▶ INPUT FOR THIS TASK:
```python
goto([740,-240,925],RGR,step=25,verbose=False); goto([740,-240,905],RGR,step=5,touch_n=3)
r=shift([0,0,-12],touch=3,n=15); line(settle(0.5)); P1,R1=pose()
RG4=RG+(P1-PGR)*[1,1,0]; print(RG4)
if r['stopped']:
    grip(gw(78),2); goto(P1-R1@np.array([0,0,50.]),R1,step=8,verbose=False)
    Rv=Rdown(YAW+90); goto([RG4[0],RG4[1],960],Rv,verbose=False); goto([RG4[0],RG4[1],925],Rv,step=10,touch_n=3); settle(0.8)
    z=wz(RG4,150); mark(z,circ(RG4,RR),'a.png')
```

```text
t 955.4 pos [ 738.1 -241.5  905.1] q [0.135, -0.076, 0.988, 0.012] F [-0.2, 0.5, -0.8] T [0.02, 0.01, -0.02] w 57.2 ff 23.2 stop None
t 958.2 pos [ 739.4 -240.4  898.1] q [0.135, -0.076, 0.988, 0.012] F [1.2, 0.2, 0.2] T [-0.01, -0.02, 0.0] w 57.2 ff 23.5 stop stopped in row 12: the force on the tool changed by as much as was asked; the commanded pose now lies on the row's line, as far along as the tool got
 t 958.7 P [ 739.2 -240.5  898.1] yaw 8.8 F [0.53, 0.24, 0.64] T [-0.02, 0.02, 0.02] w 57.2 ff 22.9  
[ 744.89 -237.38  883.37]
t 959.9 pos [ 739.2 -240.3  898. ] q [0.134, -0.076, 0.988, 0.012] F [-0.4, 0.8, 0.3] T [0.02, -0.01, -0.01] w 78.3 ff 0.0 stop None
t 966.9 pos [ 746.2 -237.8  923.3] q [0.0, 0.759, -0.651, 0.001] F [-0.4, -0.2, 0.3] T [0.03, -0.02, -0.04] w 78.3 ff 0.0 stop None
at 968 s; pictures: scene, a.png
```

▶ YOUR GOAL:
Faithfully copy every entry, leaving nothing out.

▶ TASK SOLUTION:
```python
goto([740,-240,925],RGR,step=25,verbose=False); goto([740,-240,905],RGR,step=5,touch_n=3)
r=shift([0,0,-12],touch=3,n=15); line(settle(0.5)); P1,R1=pose()
RG4=RG+(P1-PGR)*[1,1,0]; print(RG4)
if r['stopped']:
    grip(gw(78),2); goto(P1-R1@np.array([0,0,50.]),R1,step=8,verbose=False)
    Rv=Rdown(YAW+90); goto([RG4[0],RG4[1],960],Rv,verbose=False); goto([RG4[0],RG4[1],925],Rv,step=10,touch_n=3); settle(0.8)
    z=wz(RG4,150); mark(z,circ(RG4,RR),'a.png')
```

```text
t 955.4 pos [ 738.1 -241.5  905.1] q [0.135, -0.076, 0.988, 0.012] F [-0.2, 0.5, -0.8] T [0.02, 0.01, -0.02] w 57.2 ff 23.2 stop None
t 958.2 pos [ 739.4 -240.4  898.1] q [0.135, -0.076, 0.988, 0.012] F [1.2, 0.2, 0.2] T [-0.01, -0.02, 0.0] w 57.2 ff 23.5 stop stopped in row 12: the force on the tool changed by as much as was asked; the commanded pose now lies on the row's line, as far along as the tool got
 t 958.7 P [ 739.2 -240.5  898.1] yaw 8.8 F [0.53, 0.24, 0.64] T [-0.02, 0.02, 0.02] w 57.2 ff 22.9  
[ 744.89 -237.38  883.37]
t 959.9 pos [ 739.2 -240.3  898. ] q [0.134, -0.076, 0.988, 0.012] F [-0.4, 0.8, 0.3] T [0.02, -0.01, -0.01] w 78.3 ff 0.0 stop None
t 966.9 pos [ 746.2 -237.8  923.3] q [0.0, 0.759, -0.651, 0.001] F [-0.4, -0.2, 0.3] T [0.03, -0.02, -0.04] w 78.3 ff 0.0 stop None
at 968 s; pictures: scene, a.png
```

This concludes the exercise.